Nicolas Sarkozy a prononcé dimanche à Toulouse une ode aux frontières protectrices de la civilisation et de la société françaises mais amorcé également un recentrage de son discours, à une semaine du second tour de l'élection présidentielle.
Depuis le premier tour, qui a tourné à l'avantage du socialiste François Hollande, le chef de l'Etat s'était lancé dans une chasse effrénée aux voix du Front national, au risque d'effaroucher les électeurs du centre et de la droite modérée. A Toulouse, ville de gauche, dans un hall d'exposition bondé, il a délaissé les improvisations enflammées sur l'immigration, l'insécurité ou l'assistanat, pour revenir à un discours écrit et plus policé, retransmis simultanément dans sept autres meetings, présidés notamment par le Premier ministre François Fillon et le patron de l'UMP, Jean-François Copé.
Des cautions centristes au 1er rang
Côté mise en scène, le candidat UMP a pris soin de mettre en valeur des personnalités symboles d'ouverture, assises au premier rang, dont Rama Yade, ex-ministre des Sports passée au Parti radical, ou les orateurs surprises du jour : l'ancien ministre socialiste de l'Education Claude Allègre et l'ex-secrétaire d'Etat Jean-Marie Bockel, lui aussi venu du PS et fondateur de la Gauche moderne.
"Que m'importe que parmi vous, il y ait des radicaux, des centristes, des UMP, des non inscrits, des Gauche moderne", a-t-il dit. "Pour moi, vous êtes des Français qui placez l'intérêt général au-dessus de tout (...) et c'est ensemble que nous allons construire le rassemblement immense du 6 mai." S'il n'a pas épargné François Hollande, il a fait preuve de plus de mesure que d'habitude et c'est Claude Allègre qui s'est taillé un vrai succès en brocardant son ex-camarade de parti.

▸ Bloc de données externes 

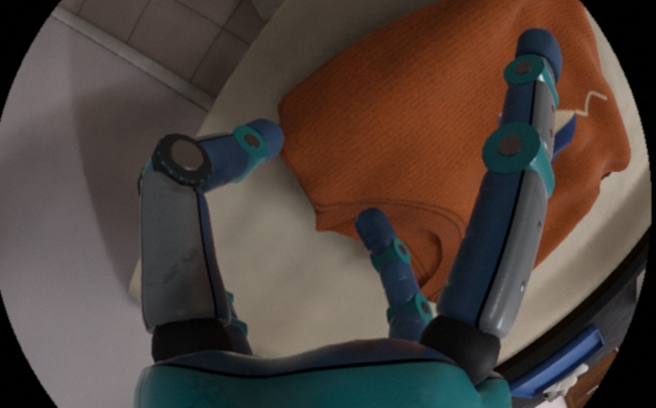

"Ce n'est pas moi qui ai parlé d'un capitaine de pédalo dans la tempête mais l'image est proche de la vérité", a lancé, citant Jean-Luc Mélenchon, l'ex-ministre PS pour qui élire François Hollande, "qui n'a aucune expérience", serait "mettre un débutant à la tête de l'Etat". Claude Allègre, dont c'était le premier discours dans un meeting de Nicolas Sarkozy, a assuré garder ses convictions et délivré un brevet de démocratie au président sortant : "Ma simple présence garantit que cet homme est un démocrate total."

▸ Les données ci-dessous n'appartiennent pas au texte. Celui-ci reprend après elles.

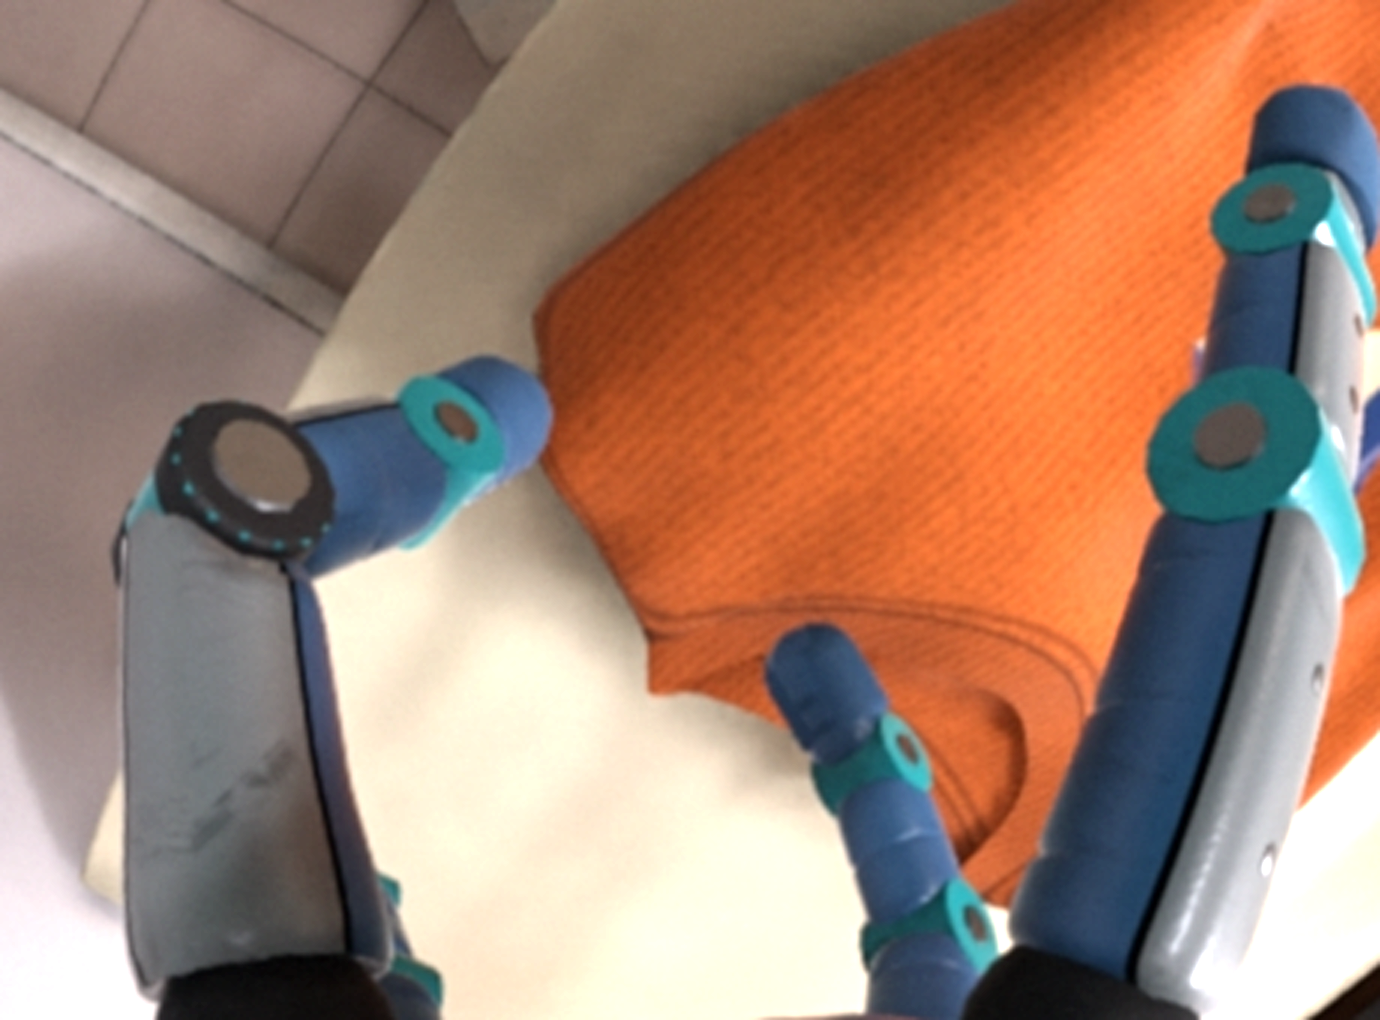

"Parce que nous sommes authentiquement de gauche, le 6 mai nous voterons Nicolas Sarkozy !" a lancé Jean-Marie Bockel.
Ode aux frontières
Fort de ces cautions, le président-candidat s'est lancé dans un long éloge de la nation et des frontières sous toutes leurs formes, avec des accents plus à même de séduire les électeurs des extrêmes, inquiets de la mondialisation, que ceux du centre.

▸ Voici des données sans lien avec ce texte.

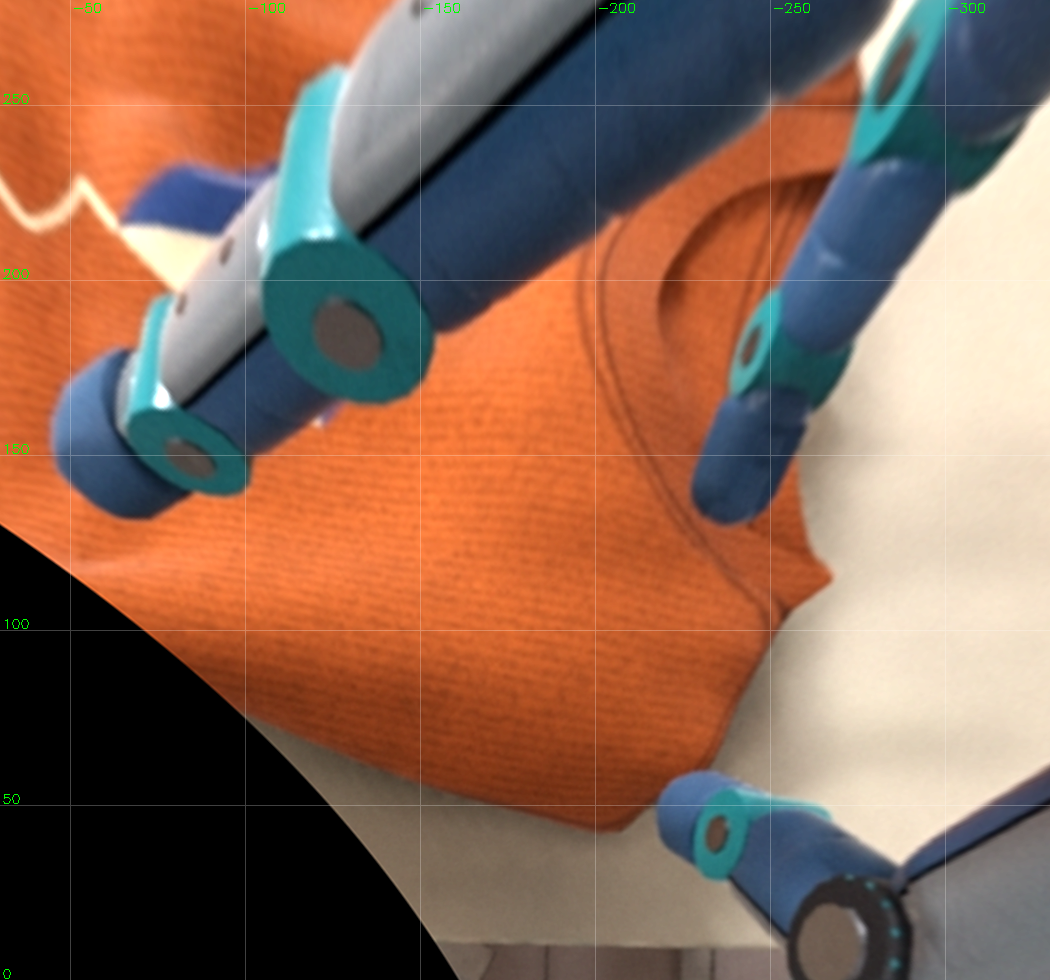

"Quand on nie l'importance de la nation on ouvre la porte à la loi des communautés et des tribus", a dit le chef de l'Etat, qui a jugé "indissociables" les questions nationale et sociale. "Je ne me résignerai jamais à l'aplatissement du monde - une seule langue, une seule culture, un seul mode de vie, une seule gastronomie, un seul territoire (...) Je n'accepterai pas que nous disparaissions en tant que civilisation", a-t-il ajouté.
Il a déploré l'effacement des frontières politiques, économiques, culturelles et morales, responsable selon lui du "désordre du monde" et des crises de ces dernières années. Il a regretté que l'Europe ait "trop cédé à la religion du libre échange" et promis de ne pas laisser la France "se diluer dans la mondialisation", car sans frontière, a-t-il insisté, il n'y a ni nation, ni Etat, ni République, ni protection sociale.
"Je veux mettre les frontières au coeur de la politique parce que je veux une Europe qui protège et non une Europe qui expose", a-t-il ajouté. "Parce que je ne veux pas d'un monde où tout se vaut, où il n'y a pas de limite, plus de repères." Il a souligné que telle était la condition de l'émergence d'un "nouveau modèle français" - "Pour construire les Trente glorieuses du XXIe siècle il nous faut des frontières qui rassemblent et qui unissent." Et de promettre que la France pourrait, à ce prix, incarner "aux yeux du monde la nouvelle frontière de la civilisation du XXIe siècle".